Beranda / Keluarga & Pengasuhan

Terpecahkan

Sebagai anak sulung dituntut nanggung ekonomi keluarga, sampai capek sendiri

Baru kerja 2 tahun, gaji pas-pasan, tapi tiap bulan hampir separuh habis buat bantu orang tua dan biaya sekolah adik. Nggak berani nolak karena merasa berkewajiban. Tapi diri sendiri nggak maju-maju. Normal nggak sih?
Penanya anonim ·Ditanyakan pada 18 jam lalu ·1,121 orang sudah melihat ·4 jawaban

4 narasumber menjawab

Jawaban terbaik
JombloBahagia_Ferdi Pemula Pengalaman nyata Jomblo bertahun-tahun tapi rajin kasih saran cinta, padahal teori doang belum kejadian.
Ini yang namanya sandwich generation, dan kamu nggak sendirian, banyak anak sulung Indonesia begini. Aku juga nanggung ortu dan 2 adik selama bertahun-tahun. Yang bikin aku akhirnya nggak tenggelam: 1) aku tetapkan angka pasti tiap bulan buat keluarga, misal 30% gaji, sisanya haram diganggu, ada pos tabungan dan dana daruratku sendiri. 2) Aku ngobrol terbuka sama ortu soal kondisi keuanganku, ternyata mereka nggak sadar aku sesusah itu, dan mereka malah ngurangin minta. 3) Aku dorong adik cari beasiswa dan kerja part time biar nggak semua nempel ke aku.
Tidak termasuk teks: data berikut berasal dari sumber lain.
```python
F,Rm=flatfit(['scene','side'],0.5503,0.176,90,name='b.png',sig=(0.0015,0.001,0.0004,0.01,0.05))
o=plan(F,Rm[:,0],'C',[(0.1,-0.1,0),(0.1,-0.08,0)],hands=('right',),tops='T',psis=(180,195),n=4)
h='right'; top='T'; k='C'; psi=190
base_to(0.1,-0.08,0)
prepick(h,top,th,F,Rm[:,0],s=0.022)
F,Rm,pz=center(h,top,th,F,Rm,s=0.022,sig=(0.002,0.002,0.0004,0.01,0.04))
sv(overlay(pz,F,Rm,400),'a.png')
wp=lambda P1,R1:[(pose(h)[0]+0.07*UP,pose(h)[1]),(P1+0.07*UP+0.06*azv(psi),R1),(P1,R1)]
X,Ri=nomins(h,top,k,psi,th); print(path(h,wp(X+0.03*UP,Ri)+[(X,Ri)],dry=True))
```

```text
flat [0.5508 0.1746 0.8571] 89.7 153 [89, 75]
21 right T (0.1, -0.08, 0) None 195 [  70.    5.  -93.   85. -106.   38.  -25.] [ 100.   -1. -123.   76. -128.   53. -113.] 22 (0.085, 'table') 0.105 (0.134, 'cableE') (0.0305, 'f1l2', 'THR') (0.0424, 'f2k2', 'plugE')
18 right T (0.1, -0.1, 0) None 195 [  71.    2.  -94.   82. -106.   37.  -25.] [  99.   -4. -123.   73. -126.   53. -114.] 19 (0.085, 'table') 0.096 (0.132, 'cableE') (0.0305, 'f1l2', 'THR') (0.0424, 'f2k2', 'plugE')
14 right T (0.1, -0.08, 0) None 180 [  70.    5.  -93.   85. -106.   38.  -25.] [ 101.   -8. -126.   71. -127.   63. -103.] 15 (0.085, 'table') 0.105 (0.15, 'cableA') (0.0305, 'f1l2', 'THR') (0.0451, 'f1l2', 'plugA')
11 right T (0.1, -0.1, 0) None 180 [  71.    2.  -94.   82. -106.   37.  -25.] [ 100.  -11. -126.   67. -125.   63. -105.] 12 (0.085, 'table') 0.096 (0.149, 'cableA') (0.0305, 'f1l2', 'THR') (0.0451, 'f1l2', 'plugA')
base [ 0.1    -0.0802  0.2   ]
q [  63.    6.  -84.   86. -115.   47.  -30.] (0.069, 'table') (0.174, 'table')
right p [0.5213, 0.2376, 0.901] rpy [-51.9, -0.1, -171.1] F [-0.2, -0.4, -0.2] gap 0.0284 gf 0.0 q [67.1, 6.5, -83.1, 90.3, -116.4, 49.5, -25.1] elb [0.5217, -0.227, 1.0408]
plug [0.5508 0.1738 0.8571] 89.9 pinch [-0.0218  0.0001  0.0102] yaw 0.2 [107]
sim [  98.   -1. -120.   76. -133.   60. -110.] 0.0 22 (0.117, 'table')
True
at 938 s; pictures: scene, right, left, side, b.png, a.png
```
Membantu keluarga itu mulia, tapi kamu juga manusia yang punya masa depan. Kalau kamu tumbang, siapa yang nanggung? Menabung untuk dirimu itu bukan egois, itu investasi biar bisa bantu lebih lama.
Narasumber anonim Pemula Pengalaman nyata
Fokus juga naikin kapasitas dirimu. Aku dulu stuck karena semua energi habis buat nanggung, sampai lupa upgrade skill. Begitu aku ambil kursus dan pindah kerja gaji naik, aku malah bisa bantu keluarga lebih banyak tanpa nyekik diri. Bantu keluarga sambil tetap investasi ke diri sendiri itu bukan pilihan, harus dua-duanya.
KakakAsuh_Melati Pemula Pengalaman nyata Relawan konseling sebaya, sering nemenin teman yang lagi down, jago dengerin curhat.
Yang penting jangan sampai kamu numpuk utang atau pinjol demi nutupin kebutuhan keluarga, aku pernah sampai di titik itu dan hampir hancur. Belajar bilang "aku bantu semampuku ya" itu bukan durhaka. Batasan yang jelas justru bikin hubungan keluarga lebih sehat jangka panjang.
Narasumber anonim Pemula Pengalaman nyata
Aku kasih perspektif yang agak beda. Nanggung keluarga itu bukan beban, itu bentuk balas budi, dan rezeki nggak akan kemana. Tapi caranya harus sehat. Yang salah bukan kamu bantu, tapi kalau kamu bantu sampai nggak bisa nabung sepeser pun. Bikin sistem: begitu gajian, langsung pisahkan jatah keluarga, jatah nabung, jatah hidup. Otomatis, jangan pakai perasaan. Dengan sistem, kamu bantu dengan hati tenang dan tetap maju.

Mau menjawab

atau Masuk Menjawab dengan akunmu, kumpulkan reputasi.

Pertanyaan terkait

17
Hukum & Perizinan 6 jawaban Terpecahkan

Gaji ditahan bos 2 bulan, bisa dituntut nggak?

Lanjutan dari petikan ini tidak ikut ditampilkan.